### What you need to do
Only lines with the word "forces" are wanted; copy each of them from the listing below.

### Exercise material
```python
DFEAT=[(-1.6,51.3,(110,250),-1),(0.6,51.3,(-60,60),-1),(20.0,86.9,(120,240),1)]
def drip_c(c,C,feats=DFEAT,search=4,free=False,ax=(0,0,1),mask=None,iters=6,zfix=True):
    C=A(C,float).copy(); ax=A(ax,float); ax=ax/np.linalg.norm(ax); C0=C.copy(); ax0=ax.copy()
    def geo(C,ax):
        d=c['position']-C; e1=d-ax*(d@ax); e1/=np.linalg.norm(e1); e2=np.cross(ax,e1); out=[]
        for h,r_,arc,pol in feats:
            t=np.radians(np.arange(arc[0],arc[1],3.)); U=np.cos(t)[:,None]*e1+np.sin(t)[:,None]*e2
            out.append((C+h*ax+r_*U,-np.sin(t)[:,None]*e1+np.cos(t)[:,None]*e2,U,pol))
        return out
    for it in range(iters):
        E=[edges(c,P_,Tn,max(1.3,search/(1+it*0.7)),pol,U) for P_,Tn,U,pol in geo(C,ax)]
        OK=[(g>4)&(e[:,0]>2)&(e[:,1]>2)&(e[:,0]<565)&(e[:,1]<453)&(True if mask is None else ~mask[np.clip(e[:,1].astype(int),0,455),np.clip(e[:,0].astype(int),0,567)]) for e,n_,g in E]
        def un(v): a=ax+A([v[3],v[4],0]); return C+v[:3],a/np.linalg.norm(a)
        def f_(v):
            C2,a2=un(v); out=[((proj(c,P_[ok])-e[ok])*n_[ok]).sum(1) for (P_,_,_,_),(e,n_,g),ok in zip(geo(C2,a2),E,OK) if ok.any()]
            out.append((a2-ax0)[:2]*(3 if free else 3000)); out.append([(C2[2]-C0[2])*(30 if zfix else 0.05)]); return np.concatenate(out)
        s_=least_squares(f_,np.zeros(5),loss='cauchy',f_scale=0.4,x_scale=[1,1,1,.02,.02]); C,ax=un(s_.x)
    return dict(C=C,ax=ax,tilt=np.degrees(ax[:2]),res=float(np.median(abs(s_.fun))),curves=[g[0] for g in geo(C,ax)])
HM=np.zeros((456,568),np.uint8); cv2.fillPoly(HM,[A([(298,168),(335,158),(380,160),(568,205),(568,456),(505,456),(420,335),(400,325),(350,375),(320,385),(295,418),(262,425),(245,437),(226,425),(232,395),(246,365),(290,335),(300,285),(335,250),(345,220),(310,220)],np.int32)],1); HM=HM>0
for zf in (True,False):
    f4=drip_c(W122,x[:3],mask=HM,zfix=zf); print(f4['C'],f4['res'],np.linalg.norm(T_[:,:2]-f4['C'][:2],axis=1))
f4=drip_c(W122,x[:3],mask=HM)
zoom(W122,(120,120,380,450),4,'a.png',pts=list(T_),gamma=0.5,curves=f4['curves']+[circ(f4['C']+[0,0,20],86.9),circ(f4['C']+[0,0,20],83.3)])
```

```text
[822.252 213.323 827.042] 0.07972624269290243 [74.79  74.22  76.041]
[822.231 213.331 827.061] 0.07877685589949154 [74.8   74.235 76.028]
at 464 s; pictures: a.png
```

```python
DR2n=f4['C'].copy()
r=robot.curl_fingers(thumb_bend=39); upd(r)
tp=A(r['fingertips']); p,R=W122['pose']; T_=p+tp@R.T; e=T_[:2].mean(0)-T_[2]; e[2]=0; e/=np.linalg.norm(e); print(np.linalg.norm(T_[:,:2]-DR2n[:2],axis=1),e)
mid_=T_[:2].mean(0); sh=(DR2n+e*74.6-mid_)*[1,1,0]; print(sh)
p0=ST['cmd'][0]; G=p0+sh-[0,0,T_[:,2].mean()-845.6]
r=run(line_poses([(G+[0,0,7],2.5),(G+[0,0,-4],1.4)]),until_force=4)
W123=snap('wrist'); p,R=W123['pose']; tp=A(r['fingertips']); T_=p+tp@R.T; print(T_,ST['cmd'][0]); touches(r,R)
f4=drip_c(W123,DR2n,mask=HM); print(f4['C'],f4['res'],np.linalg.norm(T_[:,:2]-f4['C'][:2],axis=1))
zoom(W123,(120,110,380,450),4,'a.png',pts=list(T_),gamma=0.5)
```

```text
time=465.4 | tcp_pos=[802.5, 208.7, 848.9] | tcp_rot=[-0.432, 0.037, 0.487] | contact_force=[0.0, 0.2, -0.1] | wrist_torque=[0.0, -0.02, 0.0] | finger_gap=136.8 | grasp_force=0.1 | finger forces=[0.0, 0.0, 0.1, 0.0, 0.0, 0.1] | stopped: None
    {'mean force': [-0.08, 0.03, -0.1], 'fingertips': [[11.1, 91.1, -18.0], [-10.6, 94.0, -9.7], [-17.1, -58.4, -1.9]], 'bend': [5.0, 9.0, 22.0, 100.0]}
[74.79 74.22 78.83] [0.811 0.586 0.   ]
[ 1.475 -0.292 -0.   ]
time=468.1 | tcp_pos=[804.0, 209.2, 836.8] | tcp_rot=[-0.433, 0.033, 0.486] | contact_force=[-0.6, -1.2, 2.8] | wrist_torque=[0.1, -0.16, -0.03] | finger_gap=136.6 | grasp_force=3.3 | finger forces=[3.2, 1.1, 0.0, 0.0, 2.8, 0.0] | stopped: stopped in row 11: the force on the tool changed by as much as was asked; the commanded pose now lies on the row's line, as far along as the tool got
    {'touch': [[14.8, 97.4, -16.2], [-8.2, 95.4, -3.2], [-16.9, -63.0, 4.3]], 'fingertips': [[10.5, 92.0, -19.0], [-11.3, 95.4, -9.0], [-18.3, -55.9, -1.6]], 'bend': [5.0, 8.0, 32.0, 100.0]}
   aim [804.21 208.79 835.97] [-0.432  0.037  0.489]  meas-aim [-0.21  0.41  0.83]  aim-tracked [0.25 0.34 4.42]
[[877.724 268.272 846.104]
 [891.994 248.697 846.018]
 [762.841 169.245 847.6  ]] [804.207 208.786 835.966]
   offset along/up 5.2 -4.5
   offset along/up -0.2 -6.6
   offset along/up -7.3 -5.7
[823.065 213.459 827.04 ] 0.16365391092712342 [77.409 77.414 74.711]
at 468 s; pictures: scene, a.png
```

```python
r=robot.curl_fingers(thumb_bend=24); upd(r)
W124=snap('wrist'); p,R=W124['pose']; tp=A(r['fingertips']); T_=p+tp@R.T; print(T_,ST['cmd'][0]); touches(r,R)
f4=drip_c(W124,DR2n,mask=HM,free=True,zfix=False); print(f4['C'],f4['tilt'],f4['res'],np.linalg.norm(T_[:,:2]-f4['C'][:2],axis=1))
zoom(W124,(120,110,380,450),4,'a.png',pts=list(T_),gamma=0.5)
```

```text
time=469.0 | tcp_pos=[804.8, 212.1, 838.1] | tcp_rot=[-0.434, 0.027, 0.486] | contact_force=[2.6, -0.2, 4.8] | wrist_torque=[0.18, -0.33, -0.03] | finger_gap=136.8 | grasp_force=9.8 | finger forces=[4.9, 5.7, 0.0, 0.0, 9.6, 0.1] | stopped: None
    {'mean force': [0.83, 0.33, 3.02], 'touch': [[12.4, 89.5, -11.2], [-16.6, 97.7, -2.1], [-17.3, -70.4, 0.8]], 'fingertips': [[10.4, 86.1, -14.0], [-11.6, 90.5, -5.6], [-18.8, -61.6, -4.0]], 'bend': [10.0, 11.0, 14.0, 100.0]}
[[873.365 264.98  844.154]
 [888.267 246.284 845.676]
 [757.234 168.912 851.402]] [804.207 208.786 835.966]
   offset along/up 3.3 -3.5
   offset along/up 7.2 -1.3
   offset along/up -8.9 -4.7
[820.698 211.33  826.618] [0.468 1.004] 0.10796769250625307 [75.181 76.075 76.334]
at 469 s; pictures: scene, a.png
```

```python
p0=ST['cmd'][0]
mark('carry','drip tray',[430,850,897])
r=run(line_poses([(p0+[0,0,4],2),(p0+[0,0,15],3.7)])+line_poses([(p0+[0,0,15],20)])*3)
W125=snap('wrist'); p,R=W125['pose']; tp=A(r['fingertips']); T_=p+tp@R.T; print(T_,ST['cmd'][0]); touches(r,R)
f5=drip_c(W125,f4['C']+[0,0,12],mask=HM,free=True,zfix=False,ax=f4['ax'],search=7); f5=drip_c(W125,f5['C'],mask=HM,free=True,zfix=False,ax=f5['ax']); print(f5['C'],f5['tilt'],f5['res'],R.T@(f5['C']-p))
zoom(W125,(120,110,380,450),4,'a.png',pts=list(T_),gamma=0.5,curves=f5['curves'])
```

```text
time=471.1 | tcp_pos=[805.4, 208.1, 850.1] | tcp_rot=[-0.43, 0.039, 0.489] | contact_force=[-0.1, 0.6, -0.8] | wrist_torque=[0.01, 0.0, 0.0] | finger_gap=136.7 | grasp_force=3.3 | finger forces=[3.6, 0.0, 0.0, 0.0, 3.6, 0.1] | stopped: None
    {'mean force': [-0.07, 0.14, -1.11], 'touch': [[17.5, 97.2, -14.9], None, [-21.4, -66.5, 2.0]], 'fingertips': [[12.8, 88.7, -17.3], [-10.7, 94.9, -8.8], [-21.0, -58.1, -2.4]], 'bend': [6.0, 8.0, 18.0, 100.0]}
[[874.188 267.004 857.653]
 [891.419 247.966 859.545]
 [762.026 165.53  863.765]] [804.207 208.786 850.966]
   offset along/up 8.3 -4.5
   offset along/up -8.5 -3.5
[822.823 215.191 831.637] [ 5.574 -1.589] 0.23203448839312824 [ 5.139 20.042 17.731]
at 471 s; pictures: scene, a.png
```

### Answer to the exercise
time=465.4 | tcp_pos=[802.5, 208.7, 848.9] | tcp_rot=[-0.432, 0.037, 0.487] | contact_force=[0.0, 0.2, -0.1] | wrist_torque=[0.0, -0.02, 0.0] | finger_gap=136.8 | grasp_force=0.1 | finger forces=[0.0, 0.0, 0.1, 0.0, 0.0, 0.1] | stopped: None
time=468.1 | tcp_pos=[804.0, 209.2, 836.8] | tcp_rot=[-0.433, 0.033, 0.486] | contact_force=[-0.6, -1.2, 2.8] | wrist_torque=[0.1, -0.16, -0.03] | finger_gap=136.6 | grasp_force=3.3 | finger forces=[3.2, 1.1, 0.0, 0.0, 2.8, 0.0] | stopped: stopped in row 11: the force on the tool changed by as much as was asked; the commanded pose now lies on the row's line, as far along as the tool got
time=469.0 | tcp_pos=[804.8, 212.1, 838.1] | tcp_rot=[-0.434, 0.027, 0.486] | contact_force=[2.6, -0.2, 4.8] | wrist_torque=[0.18, -0.33, -0.03] | finger_gap=136.8 | grasp_force=9.8 | finger forces=[4.9, 5.7, 0.0, 0.0, 9.6, 0.1] | stopped: None
time=471.1 | tcp_pos=[805.4, 208.1, 850.1] | tcp_rot=[-0.43, 0.039, 0.489] | contact_force=[-0.1, 0.6, -0.8] | wrist_torque=[0.01, 0.0, 0.0] | finger_gap=136.7 | grasp_force=3.3 | finger forces=[3.6, 0.0, 0.0, 0.0, 3.6, 0.1] | stopped: None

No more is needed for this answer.